By the 1920s, a Basque newspaper had already written up the supposed “last alboka player,” treating the instrument as a curiosity on its way out. It wasn’t extinct yet, but by the middle of the twentieth century the entire unbroken line of traditional players had narrowed to essentially two men: Leon Bilbao, born in 1916 in the farmhouse village of Artea, and Silbestre Elezkano, known as “Txilibrin,” born four years earlier in nearby Igorre. Both men learned the instrument as boys from a relative, both made their own instruments from cow horn and cane, and both kept performing in public long after the accordion had pushed the alboka Basque instrument out of the region’s dance halls. Without them, and without the deliberate rebuilding effort that followed their generation, there is a real chance the alboka would not exist today outside a museum case.

That distinction matters because most descriptions of the alboka stop at “traditional Basque wind instrument” and move on, which flattens a genuinely unusual survival story into wallpaper. An instrument that nearly disappeared and then didn’t survived because specific, named people refused to let it, not because “tradition” is self-sustaining.
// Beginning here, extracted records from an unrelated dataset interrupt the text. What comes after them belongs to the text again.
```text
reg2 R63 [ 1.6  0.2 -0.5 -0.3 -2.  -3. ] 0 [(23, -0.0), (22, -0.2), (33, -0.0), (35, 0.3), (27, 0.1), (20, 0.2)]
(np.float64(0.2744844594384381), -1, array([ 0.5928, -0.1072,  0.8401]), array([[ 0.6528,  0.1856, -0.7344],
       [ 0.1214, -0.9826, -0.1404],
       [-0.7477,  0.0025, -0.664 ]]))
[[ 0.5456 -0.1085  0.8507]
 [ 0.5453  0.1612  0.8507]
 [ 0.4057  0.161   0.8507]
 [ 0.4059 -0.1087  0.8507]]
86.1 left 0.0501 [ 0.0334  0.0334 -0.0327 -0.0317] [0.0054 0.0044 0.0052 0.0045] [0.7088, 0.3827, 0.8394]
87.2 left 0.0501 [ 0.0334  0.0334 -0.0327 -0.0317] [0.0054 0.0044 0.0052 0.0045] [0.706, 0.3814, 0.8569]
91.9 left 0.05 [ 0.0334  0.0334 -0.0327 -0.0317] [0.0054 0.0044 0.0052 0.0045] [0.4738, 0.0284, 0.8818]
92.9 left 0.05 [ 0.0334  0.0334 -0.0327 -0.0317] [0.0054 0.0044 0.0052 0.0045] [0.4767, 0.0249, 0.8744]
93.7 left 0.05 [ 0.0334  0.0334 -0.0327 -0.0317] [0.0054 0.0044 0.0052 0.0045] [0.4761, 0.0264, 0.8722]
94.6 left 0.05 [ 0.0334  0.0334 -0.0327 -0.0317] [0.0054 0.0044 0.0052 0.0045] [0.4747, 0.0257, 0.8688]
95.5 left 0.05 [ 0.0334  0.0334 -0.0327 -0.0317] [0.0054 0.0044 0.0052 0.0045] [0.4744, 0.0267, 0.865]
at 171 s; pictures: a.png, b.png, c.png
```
Understanding who those people were, and what a later generation of researchers and makers deliberately did to rebuild the instrument’s audience, explains why the alboka sounds and is taught the way it is today, and why it is worth hearing if you ever come across it at a Basque festival or folk concert.

This account draws on the institutional history of the instrument published by Eusko Ikaskuntza, the Society of Basque Studies, written by Manu Gojenola Onaindia, author of the book-length study Albokaren Alde Batzuk (Some Aspects of the Alboka); on Basque-language press coverage, including obituary reporting from the daily Berria; and on a 2025 interview reported independently by two separate Basque-language outlets. Every specific date, name, and figure below is drawn from at least two independent sources.

What the Alboka Actually Is

The alboka looks strange before it sounds strange. Two thin cane pipes, each drilled with finger holes, are bound side by side to a wooden handle. At the far end of each pipe sits a bell made of animal horn, and at the near end, where the player’s mouth goes, a second, smaller horn caps a single reed cut directly into a sliver of cane. Structurally, this makes the alboka a single reed instrument in the same family as a clarinet, not a double reed instrument like an oboe or a Basque dulzaina. Because it has two of everything working in tandem, though, Basque organological writing has long described it as a kind of double clarinet, and that is the more useful way to picture it: two simple wind instruments, played as one.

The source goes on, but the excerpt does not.